Al observarse que los habitantes de los países bañados por el mar Mediterráneo presentaban una menor prevalencia de enfermedades cardiovasculares y enfermedades crónicas, y tenían una mayor esperanza de vida que poblaciones del resto del mundo, comenzaron a realizarse investigaciones sobre el patrón alimentario de estas poblaciones.
Este fenómeno no dependía del nivel de educación, ni de la situación social o el poder adquisitivo, por lo que todo hizo pensar que se trataba de la dieta y se relacionó con los hábitos alimentarios.
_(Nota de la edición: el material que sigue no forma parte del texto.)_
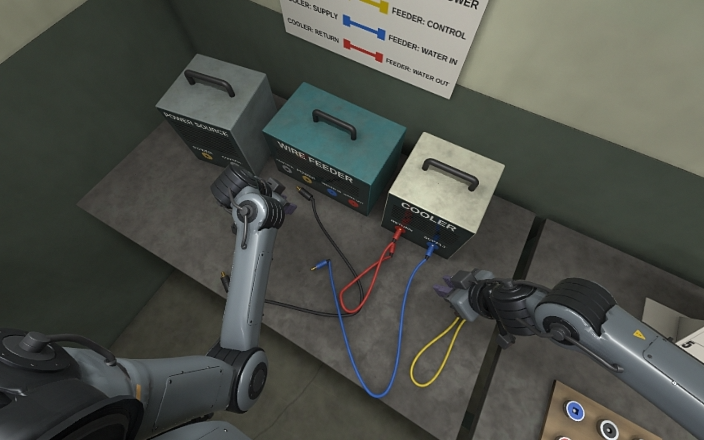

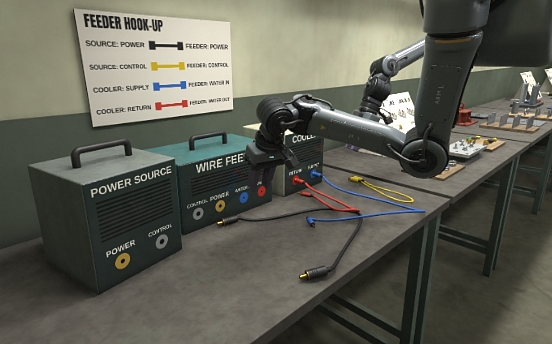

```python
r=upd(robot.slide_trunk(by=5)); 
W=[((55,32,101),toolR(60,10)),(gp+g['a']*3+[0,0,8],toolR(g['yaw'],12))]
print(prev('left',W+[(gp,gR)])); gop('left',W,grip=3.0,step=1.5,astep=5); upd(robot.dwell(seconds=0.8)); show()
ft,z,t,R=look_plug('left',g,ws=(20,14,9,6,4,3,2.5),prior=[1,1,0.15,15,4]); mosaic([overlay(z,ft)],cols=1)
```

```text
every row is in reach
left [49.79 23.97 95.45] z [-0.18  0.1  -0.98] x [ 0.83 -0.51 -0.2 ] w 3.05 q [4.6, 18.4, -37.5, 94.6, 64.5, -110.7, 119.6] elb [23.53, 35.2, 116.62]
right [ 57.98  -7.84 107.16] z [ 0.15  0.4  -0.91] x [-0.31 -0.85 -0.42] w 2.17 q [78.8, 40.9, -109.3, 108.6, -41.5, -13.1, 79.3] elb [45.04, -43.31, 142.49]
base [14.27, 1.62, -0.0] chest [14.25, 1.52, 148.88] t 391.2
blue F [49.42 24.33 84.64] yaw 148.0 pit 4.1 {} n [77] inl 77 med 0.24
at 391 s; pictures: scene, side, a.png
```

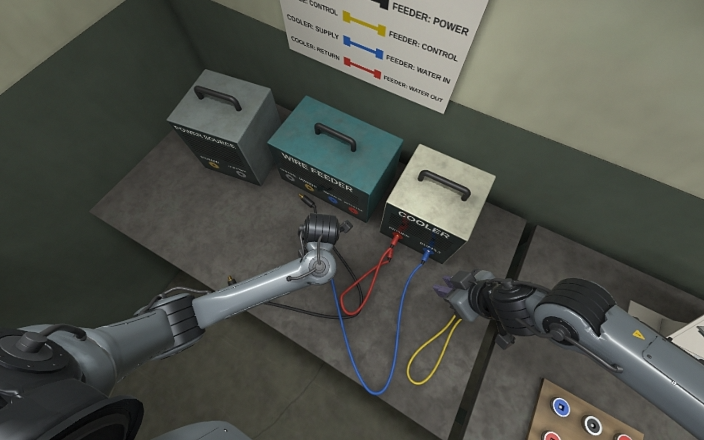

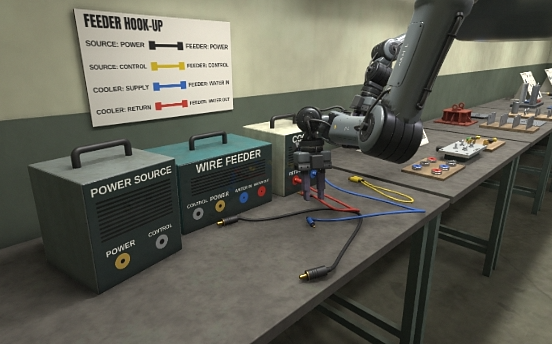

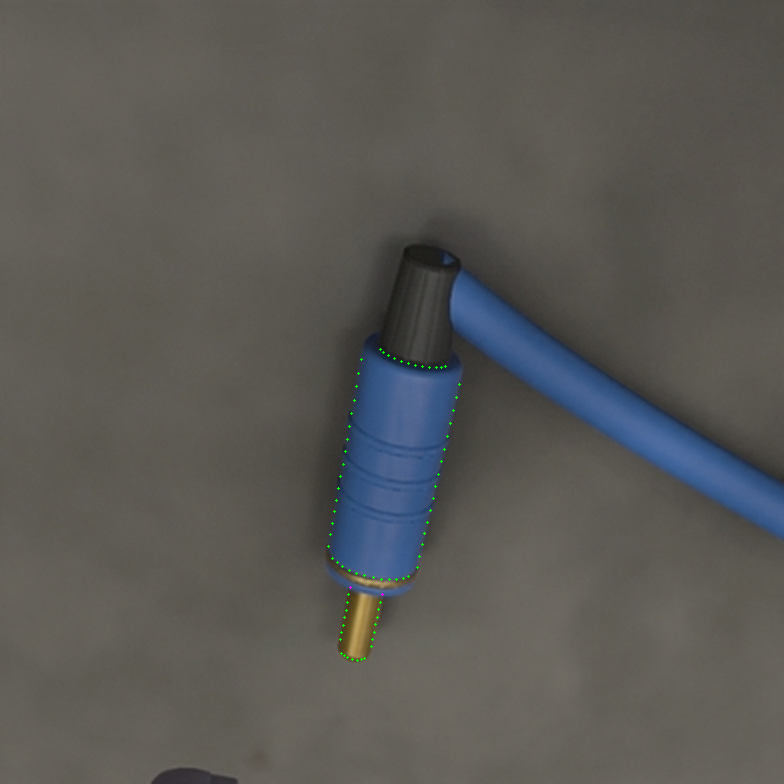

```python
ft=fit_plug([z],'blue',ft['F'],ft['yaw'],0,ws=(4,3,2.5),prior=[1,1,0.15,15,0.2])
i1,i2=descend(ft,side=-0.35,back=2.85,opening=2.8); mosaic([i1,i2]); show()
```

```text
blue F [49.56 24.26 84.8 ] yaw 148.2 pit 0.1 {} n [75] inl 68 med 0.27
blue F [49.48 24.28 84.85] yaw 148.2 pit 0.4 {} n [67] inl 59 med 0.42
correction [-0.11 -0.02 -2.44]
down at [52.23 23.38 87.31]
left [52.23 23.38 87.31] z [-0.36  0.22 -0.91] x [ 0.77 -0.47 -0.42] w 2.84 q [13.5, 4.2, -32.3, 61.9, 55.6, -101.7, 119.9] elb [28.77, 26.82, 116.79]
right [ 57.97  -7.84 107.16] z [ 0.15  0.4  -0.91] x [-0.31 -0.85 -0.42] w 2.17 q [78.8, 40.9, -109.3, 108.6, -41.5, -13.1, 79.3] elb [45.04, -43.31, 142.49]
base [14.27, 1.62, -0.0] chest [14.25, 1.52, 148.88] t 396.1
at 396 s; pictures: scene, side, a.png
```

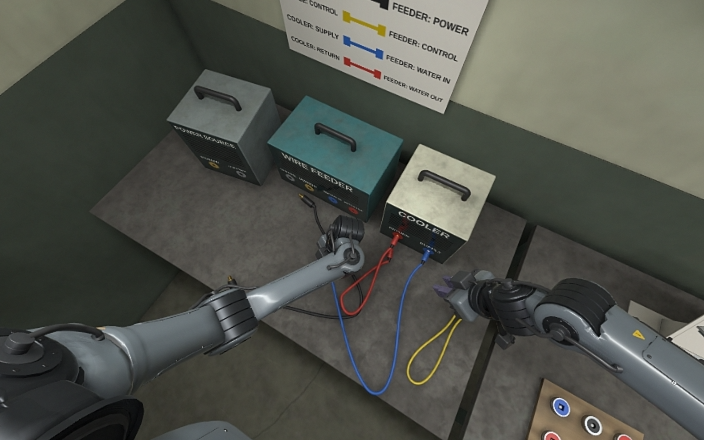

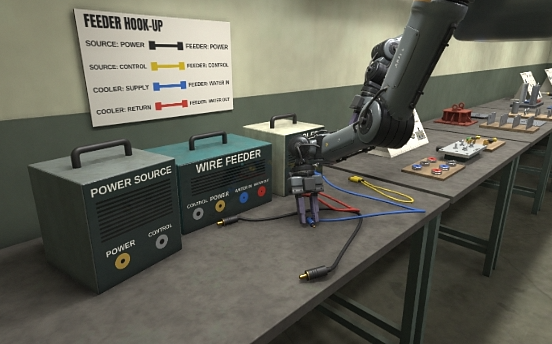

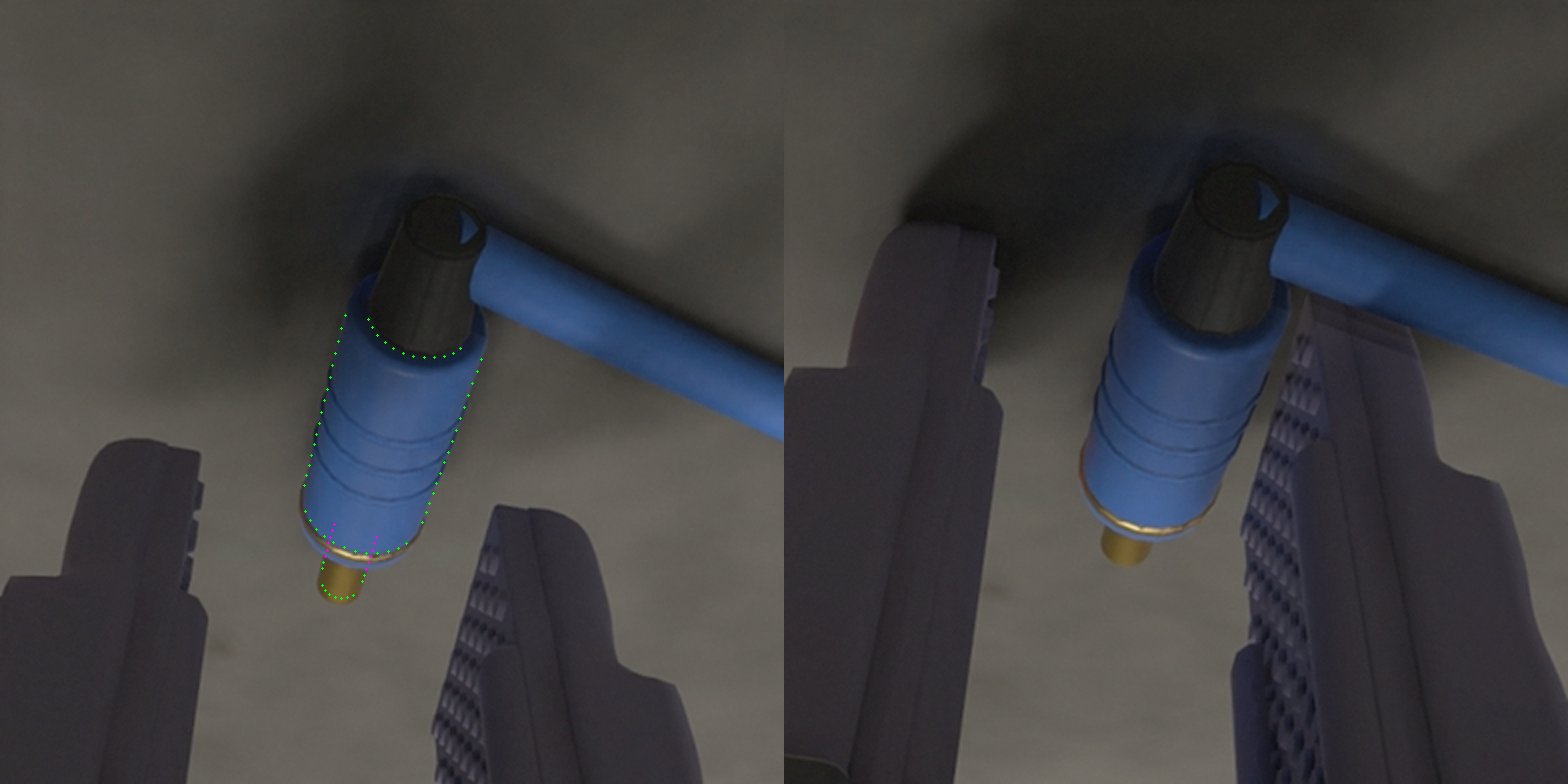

En los años 50, algunos científicos, comenzaron a observar la alimentación de estas poblaciones, y establecieron que las características de esta dieta eran:

Consumo habitual de cereales, legumbres, frutas frescas, verduras, pescado, aceite de oliva y frutos secos,

Consumo moderado de lácteos (sobre todo yogur y quesos), huevos y carne de aves y,

Consumo poco frecuente de carnes de cerdo, cordero y vacuno. Incluían moderadamente en la dieta vino y condimentaban sus platos con especias como ajo, cebolla, orégano, albahaca y pimienta.

Otros estudios, atribuyeron los efectos beneficiosos de este tipo de alimentación a la proporción de grasa y de los diferentes ácidos grasos, mostrando como en los países del norte de Europa, cuyo consumo de ácidos grasos saturados es predominante, existía mayor mortalidad por enfermedad coronaria. También constató la relación de los elevados niveles de colesterol en sangre con la mayor incidencia de infartos de miocardio. Curiosamente en países como España y Francia el consumo de grasas es alto, incluso supera la cantidad recomendada (25-35% de la energía total consumida), pero dichas grasas son en gran cantidad monoinsaturadas, debido al importante consumo de aceite de oliva.
En la actualidad se han llevado a cabo múltiples investigaciones que han sido publicadas en diversas revistas científicas y los resultados se han presentado en simposios y congresos, pero el interés por las virtudes de la alimentación mediterránea va siendo cada vez más popular.

Los alimentos más característicos de la dieta mediterránea son:

El aceite de oliva, ampliamente utilizado en la cocina mediterránea es rico en ácidos grasos monoinsaturados. Muchos estudios han demostrado que estos ácidos grasos regulan las proporciones sanguíneas de HDL («colesterol bueno») y LDL («colesterol malo»), teniendo un efecto protector frente a la formación de placas de ateroma en las arterias.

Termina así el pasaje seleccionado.